(Ciclo
B – 2015)
“Jesús entra en
Jerusalén montado en un borrico. La multitud lo hosannaba gritando: ‘Bendito el
que viene en nombre del Señor’” (cfr. Mc
11, 1-10). Jesús ingresa en la ciudad de Jerusalén, montado en un borrico. A su
paso, salen a su encuentro todos los habitantes de Jerusalén: niños, jóvenes,
adultos, ancianos, absolutamente todos, aclamándolo y hosanándolo, cantándole
aleluyas y gritando vivas al hijo de David, agitando palmas a su paso, en
reconocimiento de su realeza, y extendiendo mantos a modo de alfombras, de
manera tal que ni siquiera las patas del burro en el que viene Jesús montado se
ensucien con tierra. Al ingreso de Jesús en Jerusalén, la alegría embarga a sus
habitantes, y de tal manera, que todos a una exclaman, extasiados y fuera de sí
por el gozo, vivas y aleluyas por Jesús, recordando los milagros, los
innumerables milagros, prodigios, dones, curaciones, expulsiones de demonios,
multiplicaciones de panes y peces, y señales maravillosas de todo tipo, que
Jesús ha hecho a favor suyo.
Los
habitantes de Jerusalén se muestran agradecidos con Jesús, quien les ha curado
sus cuerpos, les ha devuelto a la vida a sus muertos, les ha hablado de la vida
eterna, les ha devuelto la vista a los ciegos, el habla a los mudos, la
audición a los sordos, ha expulsado a los demonios que los atormentaba, y por
esa razón, lo reconocen como a su rey, como al Mesías que habían anunciado los
profetas, y por eso lo hosannan, lo alaban, lo glorifican, lo saludan con
palmas, le cantan salmos de alabanza, le tienden alfombras a su paso y le abren
de par en par las puertas de la ciudad santa de Jerusalén.
Sin
embargo, misteriosamente, esa misma gente, esa misma multitud, que ahora, el
Domingo de Ramos, lo aclama, lo exalta, lo felicita, lo alaba, le canta salmos
de alabanza, que le abre las puertas de Jerusalén y lo introduce en la ciudad
Santa, esa misma multitud, por el misterio de iniquidad que anida en el corazón
del hombre, días más tarde, el Viernes Santo, lo expulsará de la ciudad Santa,
cargado con una cruz, luego de condenarlo a muerte, y lo cubrirá de oprobios de
insultos, de golpes, de injurias, de latigazos, y si antes lo alababa, lo
exaltaba y lo glorificaba, ahora lo ultraja, lo insulta y lo denigra a un grado
que avergüenza a los mismos ángeles del cielo.
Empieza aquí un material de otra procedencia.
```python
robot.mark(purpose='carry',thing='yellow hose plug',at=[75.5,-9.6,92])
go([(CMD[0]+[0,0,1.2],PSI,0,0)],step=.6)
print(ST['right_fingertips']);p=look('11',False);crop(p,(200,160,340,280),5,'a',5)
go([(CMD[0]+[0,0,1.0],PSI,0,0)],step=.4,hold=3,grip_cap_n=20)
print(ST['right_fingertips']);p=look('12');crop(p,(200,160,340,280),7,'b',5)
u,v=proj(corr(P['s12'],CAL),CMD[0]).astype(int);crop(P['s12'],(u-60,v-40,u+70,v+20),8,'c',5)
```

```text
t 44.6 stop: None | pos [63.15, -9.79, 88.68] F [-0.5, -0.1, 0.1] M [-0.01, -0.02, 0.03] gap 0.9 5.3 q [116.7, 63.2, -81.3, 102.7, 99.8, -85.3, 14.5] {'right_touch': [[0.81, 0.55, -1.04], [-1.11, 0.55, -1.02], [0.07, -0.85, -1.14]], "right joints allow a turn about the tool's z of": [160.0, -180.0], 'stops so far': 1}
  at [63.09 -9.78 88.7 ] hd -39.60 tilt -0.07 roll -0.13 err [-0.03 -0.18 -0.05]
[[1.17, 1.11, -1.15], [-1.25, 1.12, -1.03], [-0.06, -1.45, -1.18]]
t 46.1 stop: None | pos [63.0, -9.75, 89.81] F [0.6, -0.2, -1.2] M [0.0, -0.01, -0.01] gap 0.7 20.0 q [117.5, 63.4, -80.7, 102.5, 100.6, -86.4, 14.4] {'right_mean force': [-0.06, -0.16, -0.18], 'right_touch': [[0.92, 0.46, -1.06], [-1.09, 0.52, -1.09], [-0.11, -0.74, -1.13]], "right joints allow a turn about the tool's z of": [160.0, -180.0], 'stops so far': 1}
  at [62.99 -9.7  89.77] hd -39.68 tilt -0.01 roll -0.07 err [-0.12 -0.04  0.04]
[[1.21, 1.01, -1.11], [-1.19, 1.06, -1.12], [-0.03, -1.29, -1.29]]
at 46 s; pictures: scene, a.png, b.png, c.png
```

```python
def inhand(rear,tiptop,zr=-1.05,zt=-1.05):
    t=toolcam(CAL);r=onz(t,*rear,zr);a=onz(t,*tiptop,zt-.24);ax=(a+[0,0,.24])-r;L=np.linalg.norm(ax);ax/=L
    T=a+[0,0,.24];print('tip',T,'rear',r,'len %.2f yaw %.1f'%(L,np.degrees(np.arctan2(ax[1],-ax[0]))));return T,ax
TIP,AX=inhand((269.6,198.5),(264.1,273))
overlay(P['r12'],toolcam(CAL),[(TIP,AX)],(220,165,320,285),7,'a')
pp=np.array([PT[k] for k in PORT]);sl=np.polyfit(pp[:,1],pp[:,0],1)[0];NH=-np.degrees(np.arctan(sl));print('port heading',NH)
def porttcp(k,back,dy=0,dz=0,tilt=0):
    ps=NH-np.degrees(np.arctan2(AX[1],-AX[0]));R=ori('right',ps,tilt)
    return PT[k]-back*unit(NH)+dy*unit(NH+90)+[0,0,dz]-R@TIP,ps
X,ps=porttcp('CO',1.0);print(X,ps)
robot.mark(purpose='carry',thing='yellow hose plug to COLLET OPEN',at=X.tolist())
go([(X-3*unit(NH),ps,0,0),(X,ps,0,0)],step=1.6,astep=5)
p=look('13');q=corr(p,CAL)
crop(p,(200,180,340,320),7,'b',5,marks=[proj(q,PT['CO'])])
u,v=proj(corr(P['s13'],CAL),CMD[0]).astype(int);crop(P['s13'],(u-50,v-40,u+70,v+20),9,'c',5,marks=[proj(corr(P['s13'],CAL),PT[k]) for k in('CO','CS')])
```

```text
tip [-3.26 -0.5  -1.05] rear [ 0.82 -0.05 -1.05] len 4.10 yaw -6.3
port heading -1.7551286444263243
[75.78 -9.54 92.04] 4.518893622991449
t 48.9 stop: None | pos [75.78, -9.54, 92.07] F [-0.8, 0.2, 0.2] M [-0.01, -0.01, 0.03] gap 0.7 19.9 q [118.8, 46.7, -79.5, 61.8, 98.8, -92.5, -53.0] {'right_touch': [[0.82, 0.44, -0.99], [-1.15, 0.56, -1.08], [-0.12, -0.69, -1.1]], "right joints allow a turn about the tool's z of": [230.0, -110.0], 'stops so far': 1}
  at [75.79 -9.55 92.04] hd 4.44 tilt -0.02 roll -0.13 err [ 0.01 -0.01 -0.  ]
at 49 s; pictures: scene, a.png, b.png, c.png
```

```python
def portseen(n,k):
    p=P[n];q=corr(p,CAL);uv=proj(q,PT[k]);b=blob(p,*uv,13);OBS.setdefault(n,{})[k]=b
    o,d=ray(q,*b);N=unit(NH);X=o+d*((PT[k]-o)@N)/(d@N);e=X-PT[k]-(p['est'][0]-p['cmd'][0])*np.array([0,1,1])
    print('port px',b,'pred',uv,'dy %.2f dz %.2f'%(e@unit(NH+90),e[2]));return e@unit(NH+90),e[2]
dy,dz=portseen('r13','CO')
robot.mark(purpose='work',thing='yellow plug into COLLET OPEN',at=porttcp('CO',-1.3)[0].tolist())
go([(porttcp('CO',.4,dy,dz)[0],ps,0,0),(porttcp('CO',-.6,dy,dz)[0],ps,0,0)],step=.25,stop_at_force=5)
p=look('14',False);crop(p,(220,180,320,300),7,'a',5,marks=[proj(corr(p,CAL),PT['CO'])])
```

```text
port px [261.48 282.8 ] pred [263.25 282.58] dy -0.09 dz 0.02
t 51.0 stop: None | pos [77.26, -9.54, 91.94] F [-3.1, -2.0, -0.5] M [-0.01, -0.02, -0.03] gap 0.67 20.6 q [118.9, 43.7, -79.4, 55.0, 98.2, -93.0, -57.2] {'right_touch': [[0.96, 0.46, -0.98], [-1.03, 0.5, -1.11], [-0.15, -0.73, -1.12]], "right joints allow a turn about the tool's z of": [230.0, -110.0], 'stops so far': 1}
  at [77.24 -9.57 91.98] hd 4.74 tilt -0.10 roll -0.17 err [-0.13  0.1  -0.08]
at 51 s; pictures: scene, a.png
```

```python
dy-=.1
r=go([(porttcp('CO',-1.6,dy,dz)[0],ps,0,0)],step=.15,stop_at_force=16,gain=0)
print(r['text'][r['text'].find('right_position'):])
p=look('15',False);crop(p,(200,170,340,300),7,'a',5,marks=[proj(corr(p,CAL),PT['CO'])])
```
Si antes, el Domingo de Ramos,
le había abierto las puertas de Jerusalén, ahora, le cierra las puertas de la
ciudad Santa, y lo expulsa, para crucificarlo, porque ya no lo quiere ver más,
porque ya no quiere tenerlo más consigo, no soporta más su Presencia y quiere
hacerlo desaparecer, literalmente, de la ciudad santa, y de la faz de la
tierra. La misma multitud, exactamente la misma multitud, que el Domingo de
Ramos lo hosannaba, es ahora la misma multitud que, el Viernes Santo, lo
ultraja, lo golpea, lo corona de espinas, lo insulta, lo escupe, lo abofetea,
lo condena a muerte, le carga una cruz, lo crucifica, lo deja agonizar por tres
horas en el Calvario, y se goza con su muerte en la cruz.
El
hecho, real, es simbólico de lo que sucede en el hombre, porque la Ciudad
Santa, Jerusalén, es símbolo del corazón del hombre: la ciudad de Jerusalén, que reconoce a Jesús como Rey
el Domingo de Ramos, y lo hosanna y aclama, lo bendice y lo exalta, proclamándolo como a su Rey, representa al corazón en gracia, el corazón humilde, que
reconoce a Jesús como al Hombre-Dios, que por la gracia, es entronizado en el corazón del hombre y reconocido
como su Rey y Señor, y aclamado y alabado como tal.
Pero
Jesús expulsado de Jerusalén el Viernes Santo para ser crucificado, representa
al hombre en pecado mortal que expulsa por el pecado a su Dios de su
corazón, y en su lugar, coloca al Príncipe de las tinieblas, sucediéndole de
esa manera lo mismo que le sucedió a los habitantes de Jerusalén, que luego de haber
expulsado a Jesús de la Ciudad Santa para crucificarlo en el Monte Calvario, comenzó
a reinar entre ellos el Príncipe de las tinieblas, y así sucede en el corazón
del hombre que expulsa a Jesucristo, la Gracia Increada, por el pecado mortal,
porque el demonio se apodera de su corazón.
“Jesús
entra en Jerusalén montado en un borrico. La multitud lo hosannaba gritando:
‘Bendito el que viene en nombre del Señor’”. Que nuestros corazones sean como
la ciudad santa de Jerusalén el Domingo de Ramos, en el que siempre Jesús sea
reconocido, alabado, ensalzado y exaltado como nuestro Rey y Señor, y que nunca
jamás sea expulsado de nuestros corazones por el pecado, como les sucedió a los
habitantes de Jerusalén el Viernes Santo. Antes de pecar mortalmente o antes de
cometer un pecado venial deliberado, es decir, antes de expulsar a nuestro Rey
Jesús de nuestros corazones, como los habitantes de Jerusalén el Viernes Santo,
que nos sobrevenga la muerte, como pedía Santo Domingo Savio el día de su
Primera Comunión, a los nueve años –“Antes morir que pecar”-, o como pedimos en
la fórmula de la confesión sacramental: “Antes querría haber muerto que haberos
ofendido”. Que nuestros corazones sean siempre como la Ciudad Santa el Domingo
de Ramos, que en nuestros corazones resuenen siempre cantos de alabanza a
Jesús, nuestro Rey, nuestro Dios y Señor, y que nunca jamás lo expulsemos por
el pecado, como hicieron los habitantes de Jerusalén, el Viernes Santo.